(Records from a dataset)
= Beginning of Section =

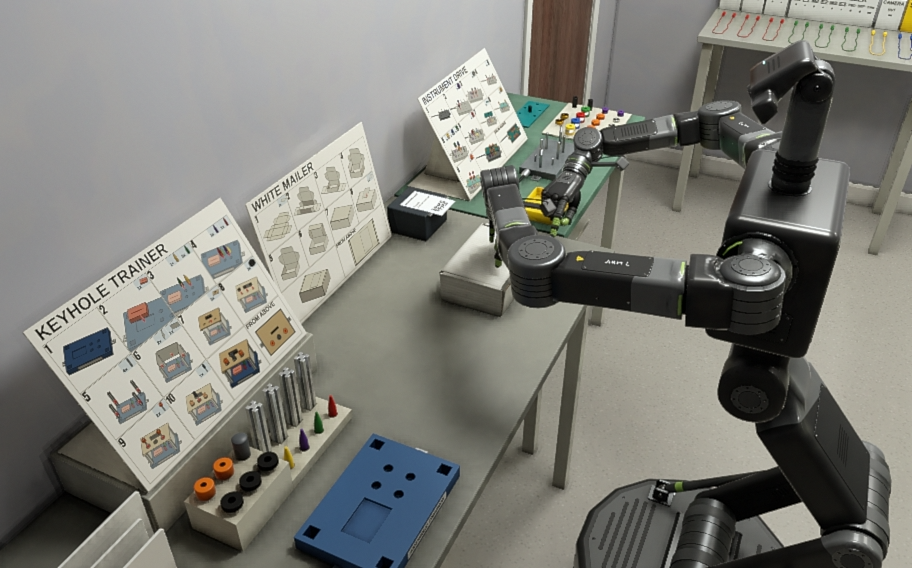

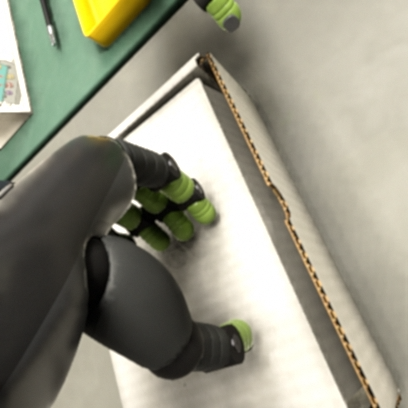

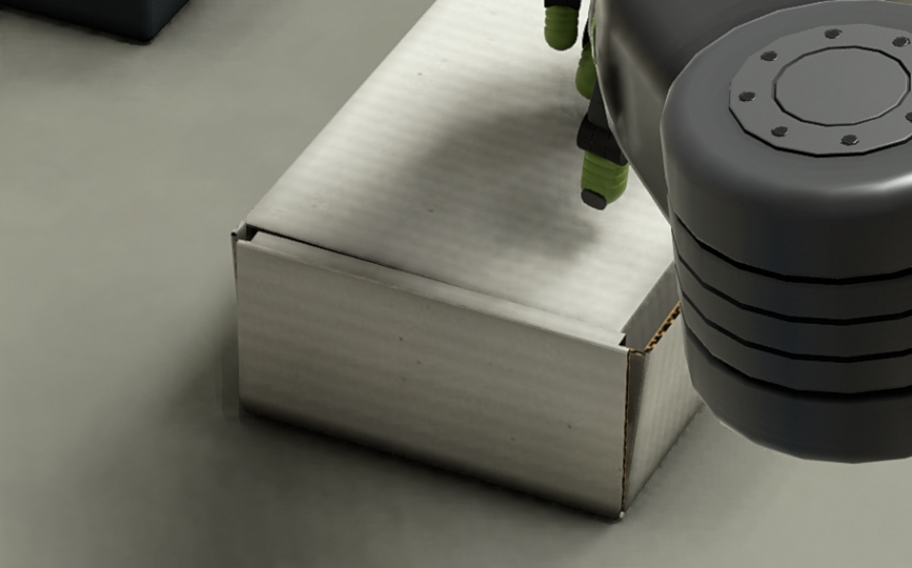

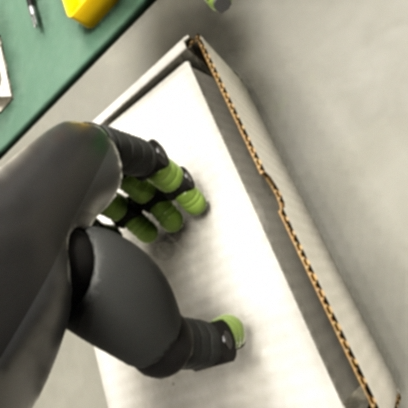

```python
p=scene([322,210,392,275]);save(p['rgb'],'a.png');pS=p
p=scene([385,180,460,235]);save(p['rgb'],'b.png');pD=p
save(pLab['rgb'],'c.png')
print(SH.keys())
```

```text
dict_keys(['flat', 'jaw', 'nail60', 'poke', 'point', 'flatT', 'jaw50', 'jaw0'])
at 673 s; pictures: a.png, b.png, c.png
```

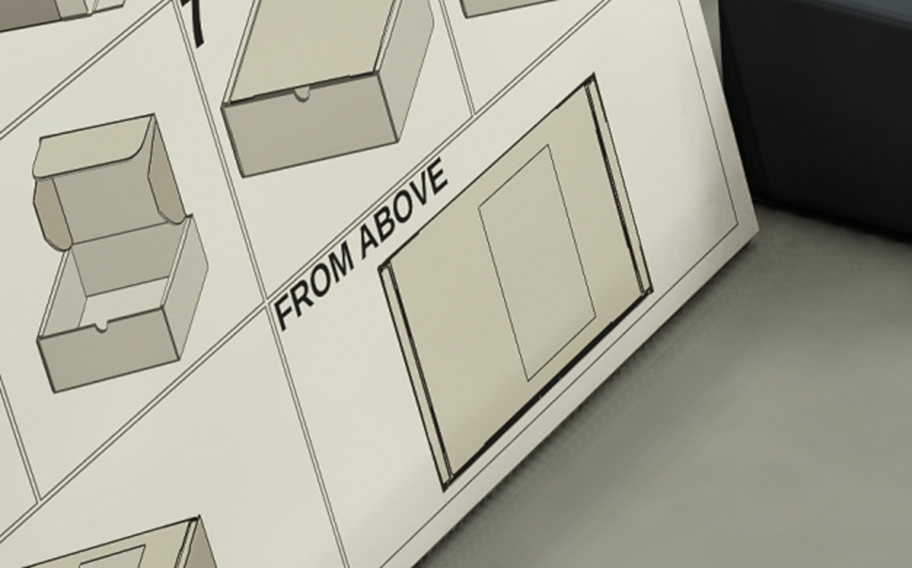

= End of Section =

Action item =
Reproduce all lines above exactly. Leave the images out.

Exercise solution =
```python
p=scene([322,210,392,275]);save(p['rgb'],'a.png');pS=p
p=scene([385,180,460,235]);save(p['rgb'],'b.png');pD=p
save(pLab['rgb'],'c.png')
print(SH.keys())
```

```text
dict_keys(['flat', 'jaw', 'nail60', 'poke', 'point', 'flatT', 'jaw50', 'jaw0'])
at 673 s; pictures: a.png, b.png, c.png
```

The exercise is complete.